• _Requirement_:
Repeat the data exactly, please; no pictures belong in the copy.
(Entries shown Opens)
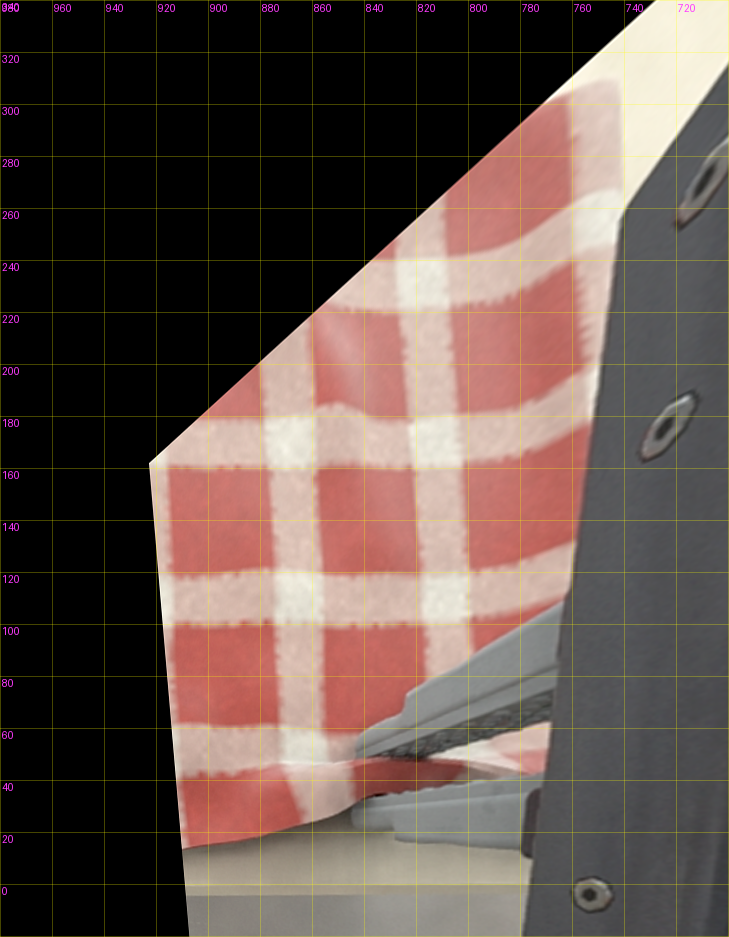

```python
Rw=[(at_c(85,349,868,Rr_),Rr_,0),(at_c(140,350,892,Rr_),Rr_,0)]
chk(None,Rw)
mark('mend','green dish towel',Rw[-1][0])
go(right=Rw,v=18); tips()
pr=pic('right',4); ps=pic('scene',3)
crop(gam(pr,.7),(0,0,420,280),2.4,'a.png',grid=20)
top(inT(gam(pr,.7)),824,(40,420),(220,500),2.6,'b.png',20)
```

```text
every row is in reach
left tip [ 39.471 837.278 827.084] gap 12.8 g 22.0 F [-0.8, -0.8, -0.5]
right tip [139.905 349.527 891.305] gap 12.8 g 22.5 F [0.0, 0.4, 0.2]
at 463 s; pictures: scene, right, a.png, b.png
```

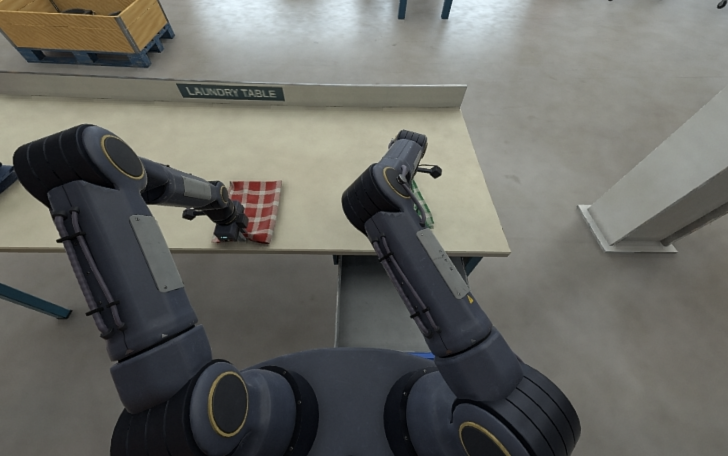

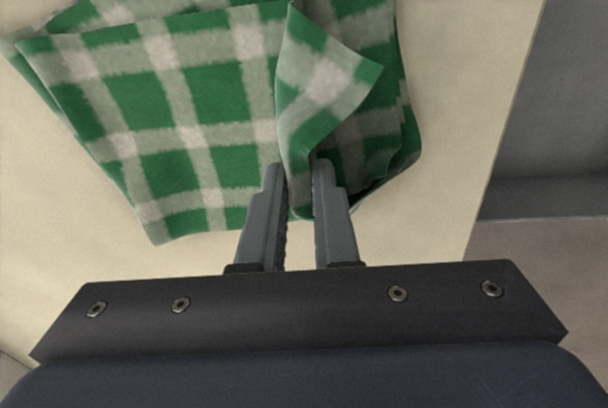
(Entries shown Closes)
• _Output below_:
```python
Rw=[(at_c(85,349,868,Rr_),Rr_,0),(at_c(140,350,892,Rr_),Rr_,0)]
chk(None,Rw)
mark('mend','green dish towel',Rw[-1][0])
go(right=Rw,v=18); tips()
pr=pic('right',4); ps=pic('scene',3)
crop(gam(pr,.7),(0,0,420,280),2.4,'a.png',grid=20)
top(inT(gam(pr,.7)),824,(40,420),(220,500),2.6,'b.png',20)
```

```text
every row is in reach
left tip [ 39.471 837.278 827.084] gap 12.8 g 22.0 F [-0.8, -0.8, -0.5]
right tip [139.905 349.527 891.305] gap 12.8 g 22.5 F [0.0, 0.4, 0.2]
at 463 s; pictures: scene, right, a.png, b.png
```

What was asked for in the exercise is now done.